Une femme vivant à Ordu a déposé une demande de divorce, affirmant que son mari faisait preuve d'une jalousie constante, ne l'autorisait pas à sortir, avait recours à la sorcellerie contre elle et ne partageait pas les charges du foyer. Exprimant craindre pour sa sécurité, la femme a également réclamé des dommages et intérêts matériels et moraux.
Le mari défendeur a, quant à lui, soutenu que son épouse était agressive, qu'elle exerçait des violences à son encontre, qu'elle préférait souvent dormir séparément et qu'elle l'insultait. Il a demandé le rejet de la demande de divorce et l'acceptation de sa propre demande.

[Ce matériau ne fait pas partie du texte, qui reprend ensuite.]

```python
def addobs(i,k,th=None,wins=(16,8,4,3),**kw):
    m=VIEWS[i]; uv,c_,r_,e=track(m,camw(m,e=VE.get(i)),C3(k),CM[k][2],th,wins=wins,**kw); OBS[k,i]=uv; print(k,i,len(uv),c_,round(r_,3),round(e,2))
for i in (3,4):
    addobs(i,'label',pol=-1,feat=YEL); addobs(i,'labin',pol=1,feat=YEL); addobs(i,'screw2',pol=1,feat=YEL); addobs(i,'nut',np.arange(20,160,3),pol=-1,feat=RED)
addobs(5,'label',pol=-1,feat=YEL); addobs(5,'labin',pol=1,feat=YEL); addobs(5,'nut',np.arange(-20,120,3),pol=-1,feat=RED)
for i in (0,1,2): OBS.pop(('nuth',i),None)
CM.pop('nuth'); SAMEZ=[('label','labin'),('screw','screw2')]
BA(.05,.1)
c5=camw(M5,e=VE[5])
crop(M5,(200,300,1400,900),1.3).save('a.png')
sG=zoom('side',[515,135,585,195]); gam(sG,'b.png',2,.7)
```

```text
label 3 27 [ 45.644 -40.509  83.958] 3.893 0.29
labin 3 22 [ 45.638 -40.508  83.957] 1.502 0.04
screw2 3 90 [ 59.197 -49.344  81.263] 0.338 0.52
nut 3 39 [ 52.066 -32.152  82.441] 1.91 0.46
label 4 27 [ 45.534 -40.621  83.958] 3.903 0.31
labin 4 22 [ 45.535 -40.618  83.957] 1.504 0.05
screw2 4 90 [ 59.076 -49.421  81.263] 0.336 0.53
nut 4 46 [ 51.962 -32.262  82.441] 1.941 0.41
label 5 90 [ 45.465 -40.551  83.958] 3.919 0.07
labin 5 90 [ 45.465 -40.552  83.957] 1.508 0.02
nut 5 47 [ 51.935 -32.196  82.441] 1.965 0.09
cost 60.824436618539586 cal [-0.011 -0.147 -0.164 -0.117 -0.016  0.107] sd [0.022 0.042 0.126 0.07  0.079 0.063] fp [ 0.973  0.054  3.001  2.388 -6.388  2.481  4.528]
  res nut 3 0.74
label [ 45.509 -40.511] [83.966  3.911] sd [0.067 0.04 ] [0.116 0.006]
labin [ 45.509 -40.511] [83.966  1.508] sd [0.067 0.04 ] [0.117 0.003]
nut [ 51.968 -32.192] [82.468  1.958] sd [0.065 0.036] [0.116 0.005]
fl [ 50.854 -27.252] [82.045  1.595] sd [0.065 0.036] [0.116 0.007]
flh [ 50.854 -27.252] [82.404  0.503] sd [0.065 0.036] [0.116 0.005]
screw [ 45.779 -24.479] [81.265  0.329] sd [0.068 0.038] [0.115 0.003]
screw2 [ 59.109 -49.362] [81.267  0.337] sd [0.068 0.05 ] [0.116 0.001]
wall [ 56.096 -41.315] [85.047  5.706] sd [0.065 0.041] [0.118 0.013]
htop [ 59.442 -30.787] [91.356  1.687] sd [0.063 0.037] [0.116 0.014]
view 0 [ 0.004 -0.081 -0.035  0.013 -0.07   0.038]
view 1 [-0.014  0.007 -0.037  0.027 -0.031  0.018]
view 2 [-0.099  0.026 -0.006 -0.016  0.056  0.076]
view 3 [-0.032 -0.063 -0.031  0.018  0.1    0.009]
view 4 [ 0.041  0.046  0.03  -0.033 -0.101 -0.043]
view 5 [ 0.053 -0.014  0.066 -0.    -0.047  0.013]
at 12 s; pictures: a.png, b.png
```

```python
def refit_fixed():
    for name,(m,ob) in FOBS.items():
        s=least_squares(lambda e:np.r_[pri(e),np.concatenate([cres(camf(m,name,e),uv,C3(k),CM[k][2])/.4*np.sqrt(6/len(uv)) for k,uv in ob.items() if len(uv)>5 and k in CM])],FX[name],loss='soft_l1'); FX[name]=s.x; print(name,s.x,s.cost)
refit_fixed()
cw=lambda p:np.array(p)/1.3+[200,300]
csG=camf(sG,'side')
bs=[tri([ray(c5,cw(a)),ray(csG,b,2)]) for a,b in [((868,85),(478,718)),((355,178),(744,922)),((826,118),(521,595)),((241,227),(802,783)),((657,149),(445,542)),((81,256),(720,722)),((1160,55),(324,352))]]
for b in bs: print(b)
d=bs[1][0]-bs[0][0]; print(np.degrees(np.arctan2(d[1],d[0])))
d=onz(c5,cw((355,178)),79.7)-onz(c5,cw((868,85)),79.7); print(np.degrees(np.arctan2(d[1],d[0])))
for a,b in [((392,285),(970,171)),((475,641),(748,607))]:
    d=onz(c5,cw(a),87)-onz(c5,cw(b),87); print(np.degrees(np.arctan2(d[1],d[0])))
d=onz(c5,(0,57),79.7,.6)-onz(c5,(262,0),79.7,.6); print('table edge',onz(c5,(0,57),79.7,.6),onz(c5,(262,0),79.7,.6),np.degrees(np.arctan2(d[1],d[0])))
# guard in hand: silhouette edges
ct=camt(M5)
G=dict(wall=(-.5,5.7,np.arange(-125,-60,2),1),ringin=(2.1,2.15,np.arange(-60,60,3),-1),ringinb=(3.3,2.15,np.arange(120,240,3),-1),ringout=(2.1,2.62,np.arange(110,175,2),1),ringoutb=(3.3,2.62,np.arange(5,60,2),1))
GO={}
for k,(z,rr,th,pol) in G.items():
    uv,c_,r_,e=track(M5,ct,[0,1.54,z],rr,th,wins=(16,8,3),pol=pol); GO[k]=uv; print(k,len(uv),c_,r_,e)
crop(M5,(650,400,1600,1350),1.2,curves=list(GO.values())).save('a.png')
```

Le 2e tribunal de la famille d'Ordu a jugé l'homme « entièrement responsable », soulignant ses « attitudes de jalousie excessive, le fait qu'il interdisait à son épouse de sortir de la maison, qu'il avait offert de faux bijoux lors du mariage, qu'il criait sur elle et qu'il l'insultait en marchant vers elle ». Le tribunal, qui a prononcé le divorce, a ordonné à l'homme de verser à la femme une pension alimentaire mensuelle de 1 000 TL, ainsi que 40 000 TL de dommages et intérêts matériels et 40 000 TL de dommages et intérêts moraux.
Saisie par l'homme, la 4e chambre civile de la Cour d'appel régionale de Samsun a examiné le dossier et, compte tenu de la situation économique des parties, a décidé que la pension alimentaire devait être versée sous forme d'un capital unique de 30 000 TL. Les autres recours ont été rejetés.
Dans le dossier porté devant la Cour de cassation, la 2e chambre civile a jugé la décision du tribunal local appropriée et l'a confirmée. La décision contient l'évaluation suivante :
"L'annulation des décisions définitives des cours d'appel régionales n'est possible qu'en présence de l'un des motifs prévus à l'article 371 de la loi n° 6100. La décision examinée en cassation est conforme à la procédure et à la loi, compte tenu des allégations et défenses mutuelles des parties, des documents sur lesquels elles s'appuient, des règles de droit applicables au litige, de la qualification de la relation juridique, des conditions de recevabilité de l'action, des règles de jugement et de preuve, ainsi que des motifs énoncés dans la décision ; les raisons avancées par le mari défendeur dans sa requête en cassation n'ont pas été jugées de nature à justifier l'annulation de la décision."